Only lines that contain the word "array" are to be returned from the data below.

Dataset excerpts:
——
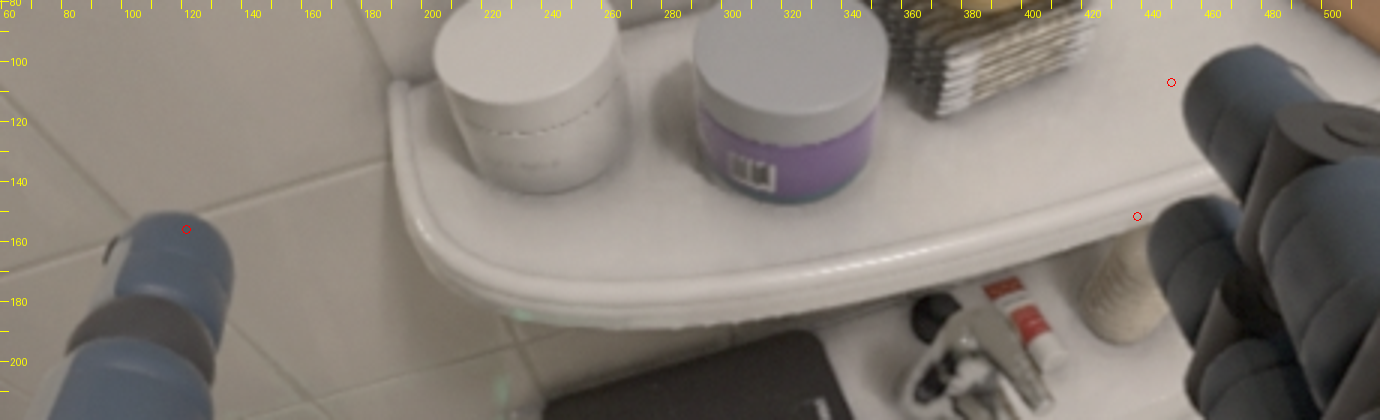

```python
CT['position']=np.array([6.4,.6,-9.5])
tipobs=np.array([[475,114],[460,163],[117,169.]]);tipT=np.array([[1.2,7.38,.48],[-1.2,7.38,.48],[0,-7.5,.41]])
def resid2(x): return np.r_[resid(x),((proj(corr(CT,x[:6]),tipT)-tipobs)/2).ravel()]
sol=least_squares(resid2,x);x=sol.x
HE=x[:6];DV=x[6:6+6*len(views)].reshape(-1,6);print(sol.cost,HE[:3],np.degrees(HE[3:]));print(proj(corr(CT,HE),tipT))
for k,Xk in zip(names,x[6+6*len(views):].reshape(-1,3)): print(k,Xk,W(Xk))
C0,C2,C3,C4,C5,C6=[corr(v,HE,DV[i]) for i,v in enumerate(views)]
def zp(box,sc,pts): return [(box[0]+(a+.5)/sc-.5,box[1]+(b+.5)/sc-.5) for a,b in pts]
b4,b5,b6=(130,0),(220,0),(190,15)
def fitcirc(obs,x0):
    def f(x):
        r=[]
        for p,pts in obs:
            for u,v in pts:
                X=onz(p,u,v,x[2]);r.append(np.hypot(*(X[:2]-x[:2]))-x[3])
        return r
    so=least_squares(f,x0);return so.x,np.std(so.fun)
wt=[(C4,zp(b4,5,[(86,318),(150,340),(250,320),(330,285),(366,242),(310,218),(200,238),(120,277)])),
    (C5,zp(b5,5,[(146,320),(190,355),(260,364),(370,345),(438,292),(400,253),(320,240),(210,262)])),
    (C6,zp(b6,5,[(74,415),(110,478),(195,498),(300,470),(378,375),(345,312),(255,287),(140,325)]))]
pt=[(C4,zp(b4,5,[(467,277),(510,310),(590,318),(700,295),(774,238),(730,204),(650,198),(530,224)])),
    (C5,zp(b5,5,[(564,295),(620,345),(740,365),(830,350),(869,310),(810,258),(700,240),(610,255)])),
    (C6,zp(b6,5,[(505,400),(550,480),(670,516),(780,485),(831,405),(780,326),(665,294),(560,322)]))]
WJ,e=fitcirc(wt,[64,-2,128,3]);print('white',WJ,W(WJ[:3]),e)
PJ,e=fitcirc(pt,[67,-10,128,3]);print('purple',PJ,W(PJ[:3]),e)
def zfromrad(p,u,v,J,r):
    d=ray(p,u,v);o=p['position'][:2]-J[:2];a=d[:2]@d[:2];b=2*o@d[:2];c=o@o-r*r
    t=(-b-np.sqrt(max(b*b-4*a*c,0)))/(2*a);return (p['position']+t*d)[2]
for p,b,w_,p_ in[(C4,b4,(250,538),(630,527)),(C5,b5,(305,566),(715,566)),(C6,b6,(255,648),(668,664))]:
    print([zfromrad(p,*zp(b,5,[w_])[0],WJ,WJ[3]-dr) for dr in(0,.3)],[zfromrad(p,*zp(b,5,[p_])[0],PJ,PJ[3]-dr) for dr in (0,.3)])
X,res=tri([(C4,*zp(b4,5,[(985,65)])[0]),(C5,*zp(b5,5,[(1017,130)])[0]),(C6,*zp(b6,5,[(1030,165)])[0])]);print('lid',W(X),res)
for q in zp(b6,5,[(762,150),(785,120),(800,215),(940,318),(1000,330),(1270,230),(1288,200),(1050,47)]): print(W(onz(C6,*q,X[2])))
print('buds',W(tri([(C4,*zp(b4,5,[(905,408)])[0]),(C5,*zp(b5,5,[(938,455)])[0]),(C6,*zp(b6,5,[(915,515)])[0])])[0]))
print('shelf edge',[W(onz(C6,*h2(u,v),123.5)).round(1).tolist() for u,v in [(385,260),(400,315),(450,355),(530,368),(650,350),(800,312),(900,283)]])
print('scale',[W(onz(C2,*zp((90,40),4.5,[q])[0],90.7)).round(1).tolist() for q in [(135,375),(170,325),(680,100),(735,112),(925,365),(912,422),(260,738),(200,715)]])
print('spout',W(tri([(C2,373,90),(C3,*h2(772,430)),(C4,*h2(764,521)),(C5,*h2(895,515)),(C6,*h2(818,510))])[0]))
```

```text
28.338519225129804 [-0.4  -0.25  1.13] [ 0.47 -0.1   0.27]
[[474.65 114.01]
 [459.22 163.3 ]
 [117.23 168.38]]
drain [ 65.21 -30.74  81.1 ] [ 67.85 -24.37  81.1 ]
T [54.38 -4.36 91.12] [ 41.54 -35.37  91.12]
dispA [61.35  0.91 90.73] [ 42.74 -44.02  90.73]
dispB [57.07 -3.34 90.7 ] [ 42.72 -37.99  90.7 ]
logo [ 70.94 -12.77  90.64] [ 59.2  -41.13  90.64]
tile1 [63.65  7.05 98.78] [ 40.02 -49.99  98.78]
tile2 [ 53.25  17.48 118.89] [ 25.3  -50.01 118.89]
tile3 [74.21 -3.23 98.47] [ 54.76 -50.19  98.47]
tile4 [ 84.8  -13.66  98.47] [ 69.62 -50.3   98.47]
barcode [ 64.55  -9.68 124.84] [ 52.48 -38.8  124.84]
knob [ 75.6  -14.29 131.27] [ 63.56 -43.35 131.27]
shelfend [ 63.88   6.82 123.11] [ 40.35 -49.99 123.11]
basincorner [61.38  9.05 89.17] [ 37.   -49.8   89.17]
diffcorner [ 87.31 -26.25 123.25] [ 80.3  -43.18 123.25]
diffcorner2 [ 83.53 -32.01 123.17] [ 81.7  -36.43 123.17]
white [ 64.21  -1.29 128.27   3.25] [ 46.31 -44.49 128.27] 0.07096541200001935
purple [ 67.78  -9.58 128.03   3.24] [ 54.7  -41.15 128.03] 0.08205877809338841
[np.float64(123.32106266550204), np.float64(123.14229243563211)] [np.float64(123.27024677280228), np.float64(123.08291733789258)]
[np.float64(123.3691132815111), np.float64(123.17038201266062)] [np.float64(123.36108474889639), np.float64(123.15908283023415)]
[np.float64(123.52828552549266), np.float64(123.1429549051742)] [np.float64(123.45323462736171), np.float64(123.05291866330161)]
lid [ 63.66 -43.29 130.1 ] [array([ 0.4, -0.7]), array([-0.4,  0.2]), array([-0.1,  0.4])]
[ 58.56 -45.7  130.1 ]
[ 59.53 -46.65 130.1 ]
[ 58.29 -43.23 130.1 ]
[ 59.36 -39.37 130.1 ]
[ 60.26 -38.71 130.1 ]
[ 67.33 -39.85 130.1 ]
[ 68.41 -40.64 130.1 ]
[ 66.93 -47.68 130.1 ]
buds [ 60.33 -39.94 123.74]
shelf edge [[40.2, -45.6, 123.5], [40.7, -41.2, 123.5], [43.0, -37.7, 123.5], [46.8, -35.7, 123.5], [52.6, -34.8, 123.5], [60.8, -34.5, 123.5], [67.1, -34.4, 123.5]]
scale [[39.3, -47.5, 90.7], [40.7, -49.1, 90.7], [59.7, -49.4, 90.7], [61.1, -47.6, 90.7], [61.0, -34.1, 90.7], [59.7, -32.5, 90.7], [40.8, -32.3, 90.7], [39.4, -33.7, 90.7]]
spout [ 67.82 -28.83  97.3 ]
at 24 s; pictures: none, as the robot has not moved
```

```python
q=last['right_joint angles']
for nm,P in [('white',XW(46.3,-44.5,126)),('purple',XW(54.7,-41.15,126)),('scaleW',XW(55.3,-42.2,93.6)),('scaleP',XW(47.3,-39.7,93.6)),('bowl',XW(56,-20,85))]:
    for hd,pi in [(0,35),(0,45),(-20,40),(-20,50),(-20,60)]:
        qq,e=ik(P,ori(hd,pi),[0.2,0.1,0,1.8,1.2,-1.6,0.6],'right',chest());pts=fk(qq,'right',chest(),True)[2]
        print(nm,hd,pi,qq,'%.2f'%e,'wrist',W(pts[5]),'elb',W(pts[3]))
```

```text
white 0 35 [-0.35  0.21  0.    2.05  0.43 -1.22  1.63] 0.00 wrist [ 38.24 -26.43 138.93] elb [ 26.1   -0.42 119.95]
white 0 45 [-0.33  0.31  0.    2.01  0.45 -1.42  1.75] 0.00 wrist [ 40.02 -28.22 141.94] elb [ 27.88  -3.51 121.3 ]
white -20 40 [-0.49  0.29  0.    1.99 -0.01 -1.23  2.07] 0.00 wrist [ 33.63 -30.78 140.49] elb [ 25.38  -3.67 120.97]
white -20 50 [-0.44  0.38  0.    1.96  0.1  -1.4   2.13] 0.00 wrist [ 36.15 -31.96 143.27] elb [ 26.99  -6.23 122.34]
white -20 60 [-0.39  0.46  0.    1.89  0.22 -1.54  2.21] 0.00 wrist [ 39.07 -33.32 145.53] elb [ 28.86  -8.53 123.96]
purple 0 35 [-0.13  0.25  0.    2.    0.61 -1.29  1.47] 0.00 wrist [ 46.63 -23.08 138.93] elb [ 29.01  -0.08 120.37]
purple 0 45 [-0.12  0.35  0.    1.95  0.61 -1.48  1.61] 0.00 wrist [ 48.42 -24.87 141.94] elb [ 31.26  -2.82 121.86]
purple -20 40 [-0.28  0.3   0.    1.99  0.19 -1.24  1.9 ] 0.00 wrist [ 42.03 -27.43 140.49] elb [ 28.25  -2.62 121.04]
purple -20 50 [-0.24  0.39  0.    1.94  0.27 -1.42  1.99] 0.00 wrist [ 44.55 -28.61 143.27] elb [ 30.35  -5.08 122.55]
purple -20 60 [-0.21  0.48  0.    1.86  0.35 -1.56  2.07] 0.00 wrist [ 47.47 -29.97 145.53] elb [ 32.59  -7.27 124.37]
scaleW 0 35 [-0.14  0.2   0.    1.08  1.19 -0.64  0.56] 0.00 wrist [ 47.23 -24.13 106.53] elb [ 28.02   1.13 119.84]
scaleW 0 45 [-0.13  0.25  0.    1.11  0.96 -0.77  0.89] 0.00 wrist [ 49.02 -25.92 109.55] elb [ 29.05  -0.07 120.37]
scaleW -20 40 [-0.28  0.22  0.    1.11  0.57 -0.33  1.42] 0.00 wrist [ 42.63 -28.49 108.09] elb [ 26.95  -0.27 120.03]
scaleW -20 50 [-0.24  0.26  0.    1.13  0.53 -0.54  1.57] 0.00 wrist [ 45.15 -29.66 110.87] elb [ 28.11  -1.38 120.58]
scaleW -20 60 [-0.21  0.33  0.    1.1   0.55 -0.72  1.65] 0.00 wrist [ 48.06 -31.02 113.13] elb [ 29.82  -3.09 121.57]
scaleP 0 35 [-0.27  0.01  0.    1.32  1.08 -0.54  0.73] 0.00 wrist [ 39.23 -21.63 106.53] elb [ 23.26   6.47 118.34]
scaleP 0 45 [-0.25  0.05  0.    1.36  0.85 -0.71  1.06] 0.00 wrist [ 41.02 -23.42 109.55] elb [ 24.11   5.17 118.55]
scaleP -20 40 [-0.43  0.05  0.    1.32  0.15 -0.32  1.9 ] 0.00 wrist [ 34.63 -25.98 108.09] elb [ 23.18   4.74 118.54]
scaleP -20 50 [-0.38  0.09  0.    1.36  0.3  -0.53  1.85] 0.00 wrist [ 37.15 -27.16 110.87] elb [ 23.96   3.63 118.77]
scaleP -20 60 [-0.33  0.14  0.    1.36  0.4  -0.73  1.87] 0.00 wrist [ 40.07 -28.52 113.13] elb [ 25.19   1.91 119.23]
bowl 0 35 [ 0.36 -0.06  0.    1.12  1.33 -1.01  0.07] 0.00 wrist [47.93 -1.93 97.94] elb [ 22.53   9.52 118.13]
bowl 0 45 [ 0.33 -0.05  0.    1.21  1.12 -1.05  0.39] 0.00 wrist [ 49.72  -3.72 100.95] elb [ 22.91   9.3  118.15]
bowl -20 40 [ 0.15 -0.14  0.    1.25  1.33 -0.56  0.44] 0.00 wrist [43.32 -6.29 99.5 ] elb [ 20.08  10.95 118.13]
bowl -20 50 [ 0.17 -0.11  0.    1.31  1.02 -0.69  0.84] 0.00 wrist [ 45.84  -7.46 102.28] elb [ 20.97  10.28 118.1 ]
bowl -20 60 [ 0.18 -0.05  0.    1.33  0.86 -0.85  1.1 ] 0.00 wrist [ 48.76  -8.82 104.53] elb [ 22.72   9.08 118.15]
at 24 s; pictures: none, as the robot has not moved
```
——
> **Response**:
CT['position']=np.array([6.4,.6,-9.5])
tipobs=np.array([[475,114],[460,163],[117,169.]]);tipT=np.array([[1.2,7.38,.48],[-1.2,7.38,.48],[0,-7.5,.41]])
lid [ 63.66 -43.29 130.1 ] [array([ 0.4, -0.7]), array([-0.4,  0.2]), array([-0.1,  0.4])]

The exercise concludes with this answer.